Implicit within the current approach to development partnership is the idea that aid and development work best when based on a genuine and balanced partnership of equals. But it is reasonable to ask: what are the terms of development partnership between donor and recipient countries when there are major inequalities between them in terms of resources, capabilities and power? How does partnership work when one party is highly indebted and dependent on debt relief from the other party or when it depends on aid from the other party for over fifty percent of the government budget? Moreover, given that everyone recognizes the importance of balanced partnerships, what practical policy measures can be introduced to promote greater balance and equality in development partnership?

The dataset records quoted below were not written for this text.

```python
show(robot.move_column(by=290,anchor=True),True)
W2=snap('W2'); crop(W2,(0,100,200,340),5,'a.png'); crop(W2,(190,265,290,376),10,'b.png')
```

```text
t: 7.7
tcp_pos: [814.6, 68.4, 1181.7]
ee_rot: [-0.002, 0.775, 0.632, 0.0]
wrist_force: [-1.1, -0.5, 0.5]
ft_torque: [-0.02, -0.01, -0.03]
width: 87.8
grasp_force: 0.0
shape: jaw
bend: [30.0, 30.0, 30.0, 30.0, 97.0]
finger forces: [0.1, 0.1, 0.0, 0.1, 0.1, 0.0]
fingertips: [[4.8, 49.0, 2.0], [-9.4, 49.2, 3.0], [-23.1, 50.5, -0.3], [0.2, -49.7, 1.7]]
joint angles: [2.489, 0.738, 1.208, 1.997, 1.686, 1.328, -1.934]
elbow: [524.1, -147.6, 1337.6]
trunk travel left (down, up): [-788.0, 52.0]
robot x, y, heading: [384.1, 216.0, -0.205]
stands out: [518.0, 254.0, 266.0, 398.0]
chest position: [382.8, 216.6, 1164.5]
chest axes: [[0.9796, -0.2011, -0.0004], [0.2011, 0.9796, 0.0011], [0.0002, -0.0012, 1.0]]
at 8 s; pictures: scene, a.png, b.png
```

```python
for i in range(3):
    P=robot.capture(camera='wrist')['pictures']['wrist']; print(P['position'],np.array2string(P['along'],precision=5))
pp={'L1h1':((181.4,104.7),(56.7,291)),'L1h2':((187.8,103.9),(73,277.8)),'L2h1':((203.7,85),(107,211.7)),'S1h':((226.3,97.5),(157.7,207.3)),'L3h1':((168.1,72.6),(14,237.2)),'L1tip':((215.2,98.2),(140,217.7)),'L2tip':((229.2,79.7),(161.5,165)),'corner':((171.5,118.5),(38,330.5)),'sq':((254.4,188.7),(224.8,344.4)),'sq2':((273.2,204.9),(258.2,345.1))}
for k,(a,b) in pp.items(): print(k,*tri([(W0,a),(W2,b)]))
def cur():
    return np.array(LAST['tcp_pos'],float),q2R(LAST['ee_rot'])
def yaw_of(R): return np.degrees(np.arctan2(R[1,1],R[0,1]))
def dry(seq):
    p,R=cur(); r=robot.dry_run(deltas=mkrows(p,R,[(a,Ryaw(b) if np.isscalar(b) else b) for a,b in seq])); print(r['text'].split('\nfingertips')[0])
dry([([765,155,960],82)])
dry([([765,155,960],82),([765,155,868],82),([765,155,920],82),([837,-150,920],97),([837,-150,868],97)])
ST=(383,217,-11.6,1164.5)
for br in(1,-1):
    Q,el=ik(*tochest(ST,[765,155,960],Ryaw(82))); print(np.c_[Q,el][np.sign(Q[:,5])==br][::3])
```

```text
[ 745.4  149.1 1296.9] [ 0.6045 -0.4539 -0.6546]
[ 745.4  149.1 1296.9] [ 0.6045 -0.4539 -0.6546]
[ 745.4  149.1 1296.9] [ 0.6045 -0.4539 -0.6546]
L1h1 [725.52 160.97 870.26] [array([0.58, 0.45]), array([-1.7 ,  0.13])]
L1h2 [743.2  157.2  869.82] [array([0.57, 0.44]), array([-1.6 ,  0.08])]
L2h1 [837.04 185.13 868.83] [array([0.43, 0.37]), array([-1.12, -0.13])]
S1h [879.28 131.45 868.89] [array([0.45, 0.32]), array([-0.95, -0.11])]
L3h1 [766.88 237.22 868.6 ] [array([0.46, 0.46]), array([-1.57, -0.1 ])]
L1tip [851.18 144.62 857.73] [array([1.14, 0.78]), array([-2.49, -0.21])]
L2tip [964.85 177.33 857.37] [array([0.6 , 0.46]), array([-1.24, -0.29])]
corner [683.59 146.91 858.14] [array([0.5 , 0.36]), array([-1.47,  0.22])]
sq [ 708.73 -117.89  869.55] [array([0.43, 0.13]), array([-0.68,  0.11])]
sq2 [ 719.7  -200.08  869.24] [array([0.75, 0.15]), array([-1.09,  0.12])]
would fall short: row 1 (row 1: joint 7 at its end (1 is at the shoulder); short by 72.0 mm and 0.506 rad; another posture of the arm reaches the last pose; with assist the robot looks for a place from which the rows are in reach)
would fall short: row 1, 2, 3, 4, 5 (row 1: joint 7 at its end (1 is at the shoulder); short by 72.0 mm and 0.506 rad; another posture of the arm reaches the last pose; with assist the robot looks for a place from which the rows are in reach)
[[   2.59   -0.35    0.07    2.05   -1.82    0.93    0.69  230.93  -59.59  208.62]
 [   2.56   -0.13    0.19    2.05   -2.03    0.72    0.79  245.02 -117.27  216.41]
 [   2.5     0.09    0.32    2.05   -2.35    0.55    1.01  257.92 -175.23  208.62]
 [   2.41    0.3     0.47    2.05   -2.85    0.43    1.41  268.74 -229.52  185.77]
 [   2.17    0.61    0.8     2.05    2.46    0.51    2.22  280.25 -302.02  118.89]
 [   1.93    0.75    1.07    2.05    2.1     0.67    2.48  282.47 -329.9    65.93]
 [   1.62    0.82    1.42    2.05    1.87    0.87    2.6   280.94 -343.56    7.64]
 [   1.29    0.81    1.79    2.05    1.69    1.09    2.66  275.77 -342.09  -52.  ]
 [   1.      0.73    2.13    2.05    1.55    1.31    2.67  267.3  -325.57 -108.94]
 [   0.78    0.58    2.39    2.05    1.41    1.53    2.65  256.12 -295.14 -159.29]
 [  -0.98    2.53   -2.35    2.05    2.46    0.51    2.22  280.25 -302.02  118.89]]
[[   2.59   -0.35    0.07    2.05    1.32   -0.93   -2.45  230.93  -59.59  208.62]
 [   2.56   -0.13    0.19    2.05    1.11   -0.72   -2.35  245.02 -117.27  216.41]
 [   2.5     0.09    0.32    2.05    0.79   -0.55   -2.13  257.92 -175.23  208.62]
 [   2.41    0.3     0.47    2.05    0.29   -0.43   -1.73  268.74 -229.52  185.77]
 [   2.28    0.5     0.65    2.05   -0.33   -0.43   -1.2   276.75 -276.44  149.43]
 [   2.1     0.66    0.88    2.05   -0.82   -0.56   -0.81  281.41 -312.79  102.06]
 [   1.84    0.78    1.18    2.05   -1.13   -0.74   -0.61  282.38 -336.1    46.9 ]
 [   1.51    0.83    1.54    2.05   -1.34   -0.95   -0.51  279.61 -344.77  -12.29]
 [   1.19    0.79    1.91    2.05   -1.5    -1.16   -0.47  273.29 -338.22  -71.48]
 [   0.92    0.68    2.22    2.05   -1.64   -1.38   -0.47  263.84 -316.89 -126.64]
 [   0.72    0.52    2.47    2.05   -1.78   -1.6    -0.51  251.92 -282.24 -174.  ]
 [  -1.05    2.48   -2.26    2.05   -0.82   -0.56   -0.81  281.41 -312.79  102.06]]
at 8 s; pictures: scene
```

UNCTAD addresses these issues in The Least Developed Countries Report 2008: Growth, Poverty and the Terms of Development Partnership. The study argues that enhancing country ownership of national development strategies is the key to improving the terms of the development partnership in the poorest countries. At present this is being undermined not simply by misalignment of aid with national strategies, but also through: (i) weak technical capacities together with strong incentives to anticipate and internalize donor priorities in policy formulation; and (ii) the prioritization of donor agendas in policy implementation through the working of policy conditionality, administrative guidance via monitoring indicators and selectivity in donor financing choices. In effect, most second-generation PRSPs in the LDCs are so broadly defined and so weakly embedded in a strategic choice that there is an ownership frontier within the PRSP. Part of the policy agenda is strongly owned by national Governments, part by donors, and in between there is a shifting zone of consensus policies.
Enhancing country ownership of national development strategies is a complex task. But the production of development knowledge is an essential element. Independent thought rooted in local realities as well as local experimentation can provide the basis for policy pluralism and home-grown development solutions. Yet local knowledge and practices are marginalized by the current way in which development knowledge is produced. How donors and research financing bodies can support the evolution of stronger domestic knowledge systems and promote networking to share experiences is a vital question. In itself, this will not be enough to create a situation where national Governments can take the lead and freely choose the strategies and policies which they design and implement. But without a stronger domestic knowledge base, improvements in the terms of development partnership will remain an elusive goal.
Further Reading
UNCTAD (2008) The Least Developed Countries Report, 2008. Growth, Poverty and the Terms of Development Partnership.